The Rudders

QUIDNON's rudders will be set up similarly to the centerboards (off-centerboards?)—one on each side—because the same reasoning applies. They will be similarly cambered out, to improve the effectiveness of the leeward rudder when heeled over. And they will be set up with rudder blades that kick up using a similar technique: a slug of lead embedded in the trailing edge of each blade will be sufficient to cause it to descend due to gravity and come to rest against a stop, but will not be so heavy as to preclude it from bouncing off the bottom in the shallows without sustaining damage.

The blades will not hang all the way down, but rest against a stop at a 30º angle from vertical.
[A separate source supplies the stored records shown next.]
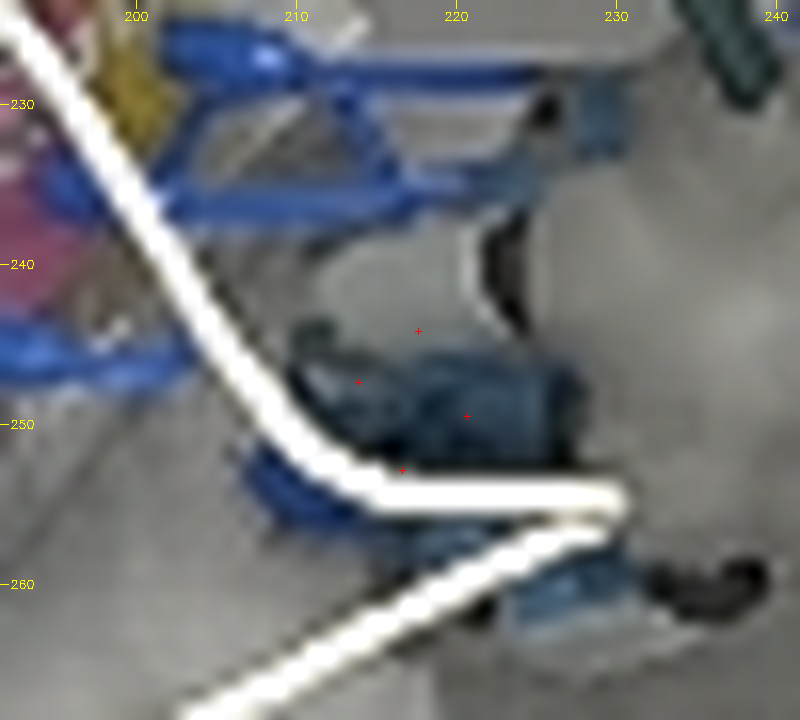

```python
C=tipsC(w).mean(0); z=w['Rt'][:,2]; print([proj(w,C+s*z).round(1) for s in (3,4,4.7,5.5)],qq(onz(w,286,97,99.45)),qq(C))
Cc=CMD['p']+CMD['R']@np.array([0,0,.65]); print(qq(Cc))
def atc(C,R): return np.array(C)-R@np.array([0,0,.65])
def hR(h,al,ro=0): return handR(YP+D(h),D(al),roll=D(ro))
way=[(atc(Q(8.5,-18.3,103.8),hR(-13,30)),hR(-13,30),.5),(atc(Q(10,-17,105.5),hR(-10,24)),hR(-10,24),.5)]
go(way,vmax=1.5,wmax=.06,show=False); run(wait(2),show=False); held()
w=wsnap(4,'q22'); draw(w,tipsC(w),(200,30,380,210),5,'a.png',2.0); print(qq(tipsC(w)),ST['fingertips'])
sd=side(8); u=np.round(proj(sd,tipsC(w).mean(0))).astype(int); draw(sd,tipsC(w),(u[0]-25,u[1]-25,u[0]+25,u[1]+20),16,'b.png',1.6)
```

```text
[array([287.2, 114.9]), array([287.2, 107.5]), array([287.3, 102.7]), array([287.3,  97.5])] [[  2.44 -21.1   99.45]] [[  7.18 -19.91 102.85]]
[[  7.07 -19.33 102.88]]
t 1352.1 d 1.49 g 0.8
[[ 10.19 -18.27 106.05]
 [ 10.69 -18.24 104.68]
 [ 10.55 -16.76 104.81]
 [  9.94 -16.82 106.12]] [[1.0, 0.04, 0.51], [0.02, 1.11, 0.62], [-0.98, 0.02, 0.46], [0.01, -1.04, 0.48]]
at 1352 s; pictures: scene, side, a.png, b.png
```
If they are allowed to hang all the way down, then the lead slug weighing them down becomes less effective, and they are bound to become deflected by the stream of water rushing past, resulting in erratic steering. On the other hand, if they doesn't hang down far enough, then the angular momentum they would build up from the stern of the boat moving up and down will be enough to cause them to bounce up, again resulting in erratic steering. The angle of 30º is a good compromise between these two extremes, and will be further tuned to produce neutral steering, so that the rudders trail in the water, and produce a small amount of feedback to the helm, but so that moving them takes minimal effort.

Neutral steering is produced by placing the horizontal pivot point of the rudder blade forward of the rudder's vertical axis. This will place enough of the entire rudder's surface area ahead of the vertical axis to balance the forces.

The vertical axis of each rudder will consist of a bronze pipe fixed within the rudder assembly. The top end of each pipe will pivot within two very substantial brackets bolted to the transom. The pipe will be designed to be sacrificial: if the rudder hits something underwater, it is this pipe that will be bent. Spare lengths of pipe will be carried on board, and it will be possible to replace it with the boat in the water.

Each rudder blade will be bolted to the rudder body using a ½-inch bronze bolt with large fender washers, and two disks made of polyoxymethylene (Delrin) sandwiched between the rudder body and the blade to provide friction-free action. The rudder body will be constructed of solid fiberglass (roving and mat covered by cloth) while the blade will be made of two pieces of ¾-inch plywood screwed and epoxied together and covered in 3 cloths of fiberglass. A puck of lead will be embedded in its lower trailing edge.

When running downwind in heavy weather, with the centerboards pulled up, it will be possible to toe in the two rudders to slow the boat down. Not only will they add drag, but, because the blades are cambered out, toeing them in will force the stern down, making pitchpoling or broaching less likely. A typical unpleasant situation involves a storm that makes heaving to difficult, with ample sea room, so that running downwind under bare poles is a good choice, but the boat is too fast even under bare poles. The usual procedure is to deploy a sea anchor or to trail warps off the stern. QUIDNON will offer another choice: apply the brakes by toeing in the rudders. Of course, this requires the rudders to be built very heavily.

When motoring, both of the rudders will be well out of the way of the stream of water from the prop. This, based on my experience, adds about a knot of speed given the same throttle setting when motoring at slightly below hull speed. I have never understood why designers place the prop directly in front of the rudder and incur a speed penalty when it is so easy to offset it slightly. Love of symmetry?